Home Technology How Emerson’s flow-control tech helped BioBusiness fight COVID-19 in Egypt

How Emerson’s flow-control tech helped BioBusiness fight COVID-19 in Egypt


Moataz Mamdouh, sales manager, Fluid Control Pneumatics at Emerson outlines its role in helping one of its customers develop a ventilator to tackle COVID-19 in Egypt.

As the COVID-19 pandemic spread across the globe, Egyptian health authorities recognised the likely shortage of critical medical equipment, especially ventilators. Egypt has very little domestic device-manufacturing capacity, and, in early 2020, no-one was producing ventilators. A company named BioBusiness was interested in taking up the challenge, but they recognised precise pressure and flow control would be critical to success and turned to Emerson for expert assistance.

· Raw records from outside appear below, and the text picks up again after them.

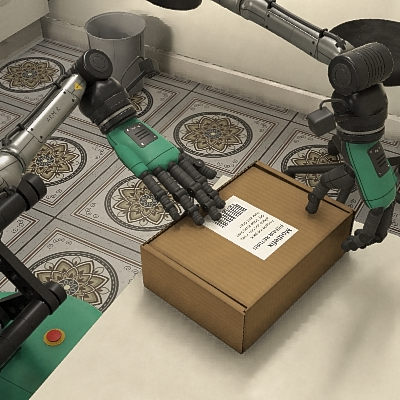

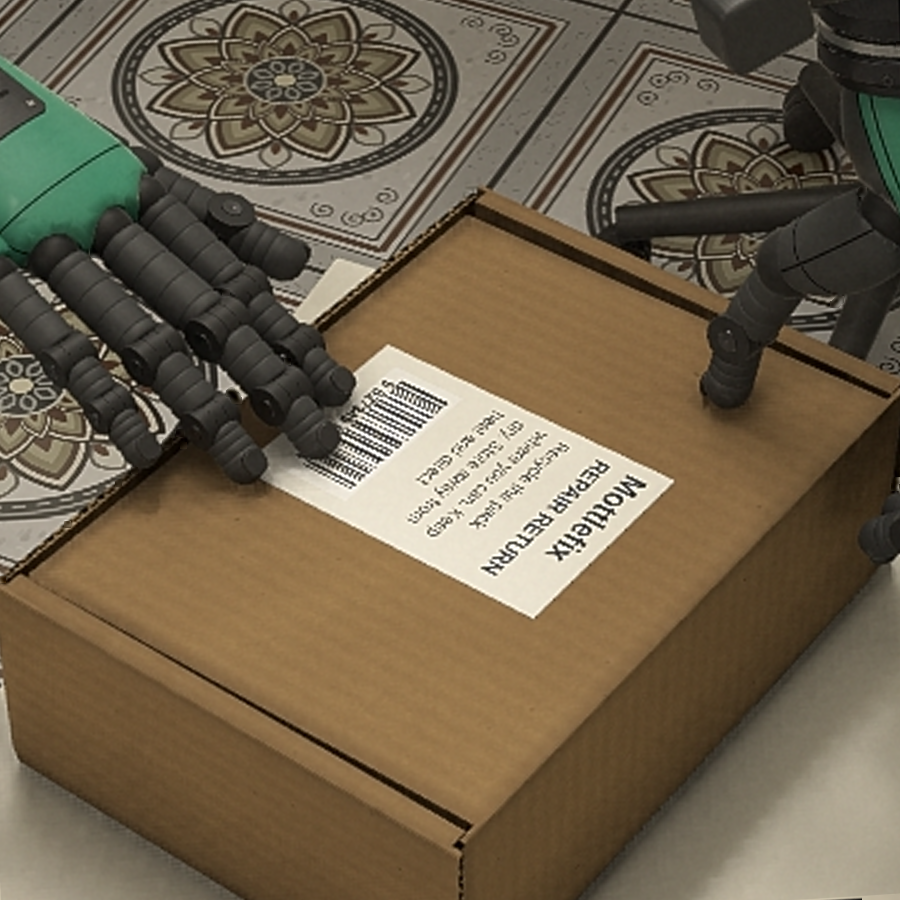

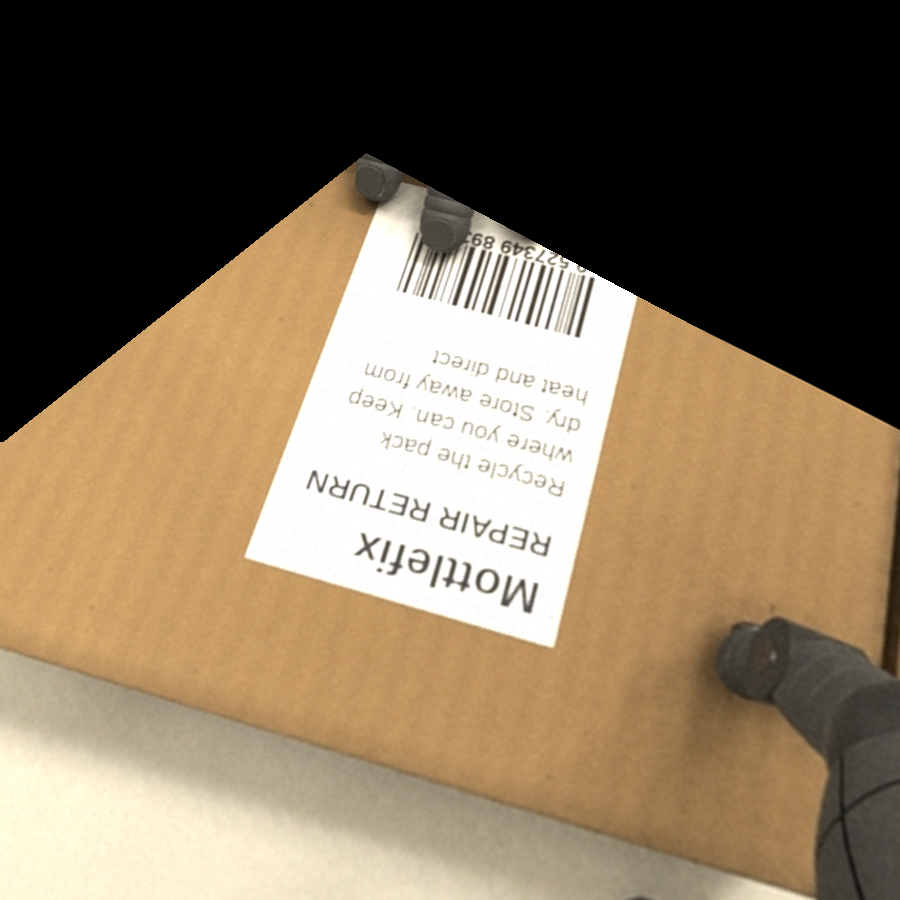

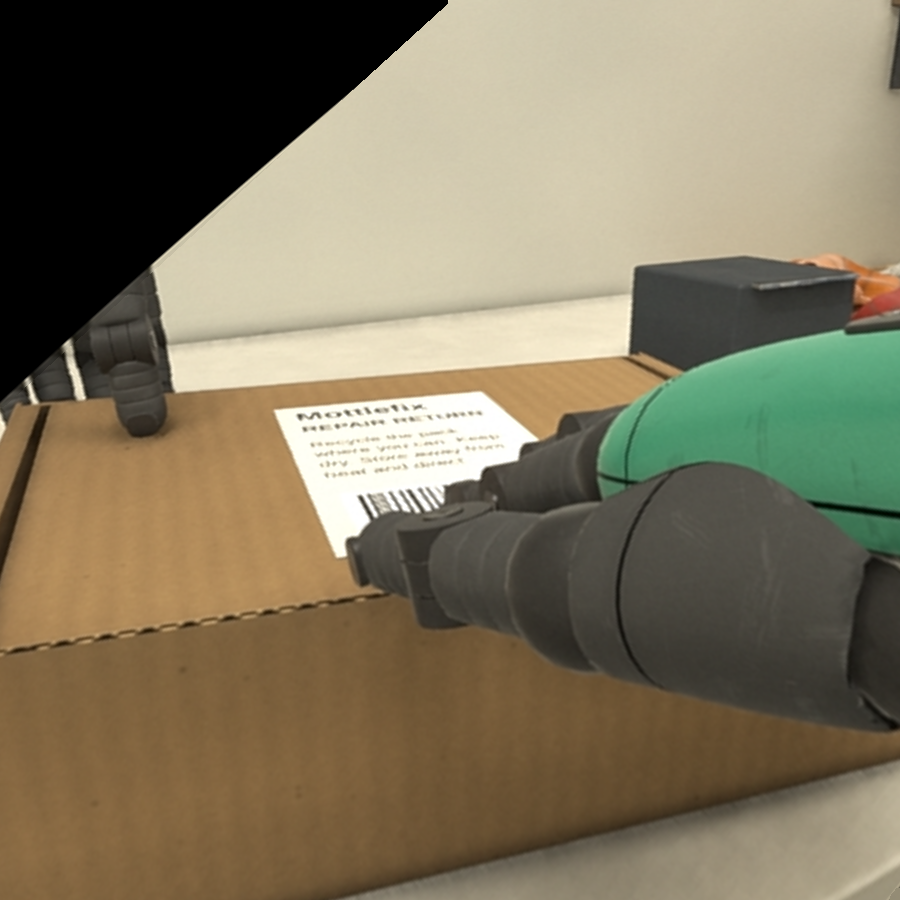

BioBusiness was founded in 2009, and is headquartered in Giza, southwest of Cairo. Today the company designs, develops, manufactures, and distributes a range of medical products, including haemodynamic monitoring equipment, temporary pacemakers, oxygen-therapy generators, and patient- and tele-monitoring systems. To help Egypt provide the respiratory care its citizens desperately needed to survive the virus, BioBusiness set out to develop the first ventilator with 100% Egyptian technology — one that could compete with European and American devices. In this endeavour, they had the support of the Egyptian Academy of Scientific Research and Technology as well as the Supreme Council of University Hospitals, which served as the lead partner in clinical trials.

“Although many organisations in the Middle East and Africa have tried to produce this type of device,” noted Eng. Mostafa El-Wakeel, CEO of BioBusiness, “none had been able to complete the task and deliver a final product. We were determined that this effort would be successful.”

The objective was to develop a basic platform with internal components that could support all types of treatment, from non-invasive oxygen delivery to more invasive therapies that use an endotracheal tube or tracheostomy tube. Production and approvals would take place in phases, starting with high-flow oxygen devices, then noninvasive machines and finally invasive ventilators.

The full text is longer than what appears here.